Los Padres National Forest Watch – an environmental watchdog group – in concert with the research-oriented California Chaparral Institute, filed a lawsuit against the U.S. Forest Service last week. The groups claim there is a lack of opportunity for public input into the USFS’s decision making process for land-management policy. More specifically, they are focusing on the Tepusquet Fuels Treatment Project, a prescribed burn program the two groups maintain was approved without an environmental analysis or public hearings.

“Our number one concern is looking at the bigger picture and the long term consequences of what’s happening now,” said Richard Halsey, an ecologist from the Escondido-based Chaparral Institute. “In the end, the fuel treatment of this 18,000 acres is a political one. It’s not good land management based upon science, and that’s not good.”

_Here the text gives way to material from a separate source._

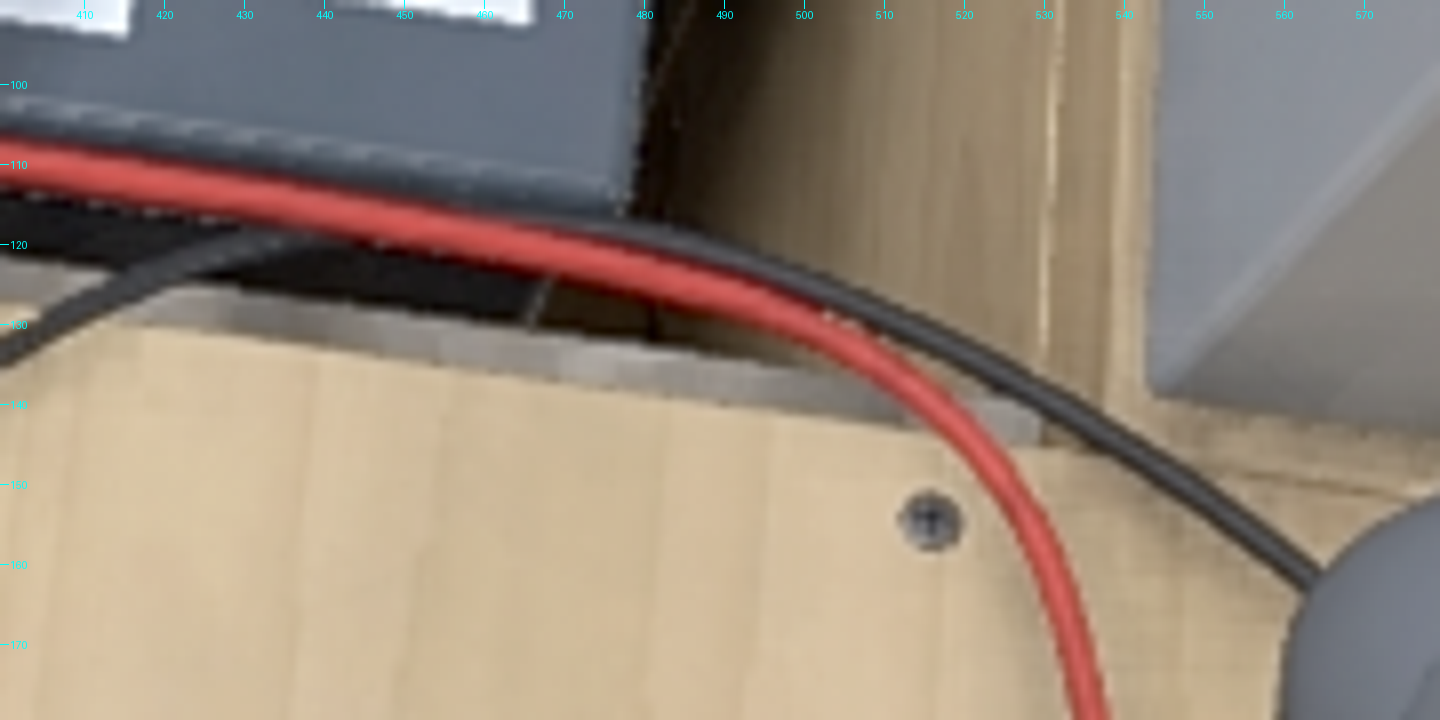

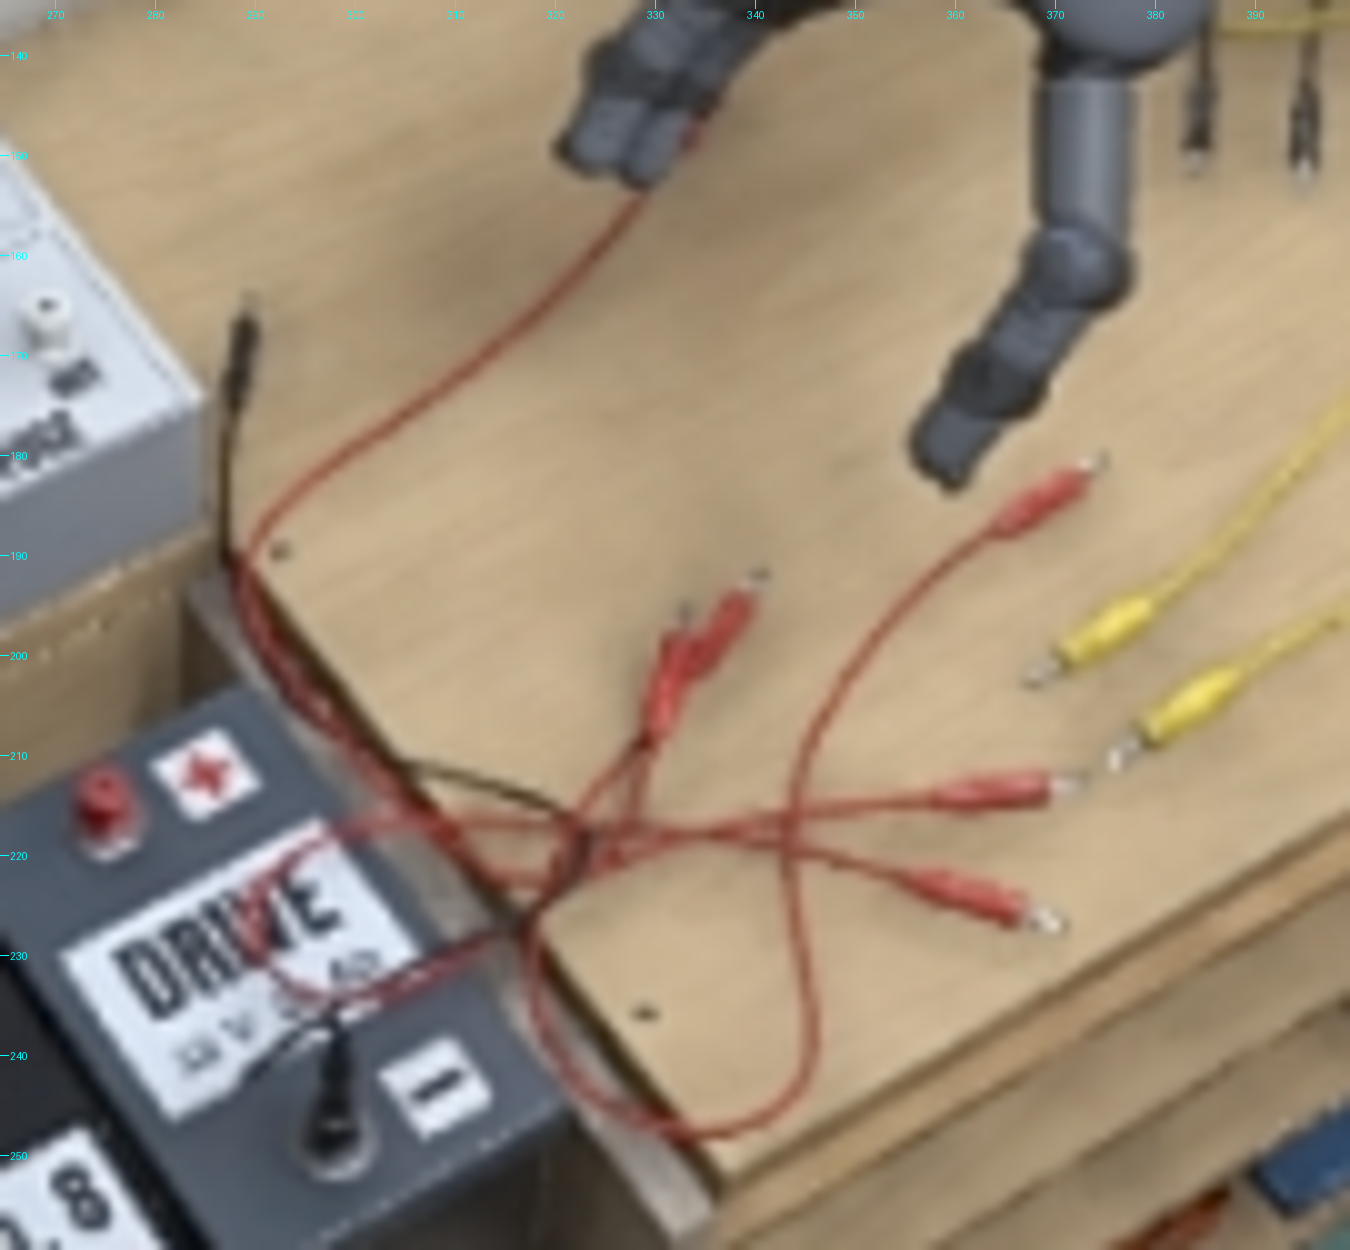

However, some residents of Tepusquet Canyon, which runs from Foxen Cayon Road to Highway 166 in northern Santa Barbara County, disagreed with the allegation that the Forest Service doesn’t involve the public. “Do I like everything they do? No,” said Linda Tunnel. “But they do try their darndest to work with the homeowners who live over here. When we have concerns, they always listen to us and have been very open about that they can and can’t do.” Tunnel is among the approximately 160 families who live in Tepusquet Canyon. The La Brea Fire, which burned nearly 90,000 acres in August, came fairly close to her home. “I want to be prepared, and if the Forest Service can do it using winter [prescribed] burns and other ways that can protect us, I’m in favor of it,” she continued, adding that she hadn’t seen anyone from Los Padres National Forest Watch or the Chaparral Institute at any of the public meetings she attended.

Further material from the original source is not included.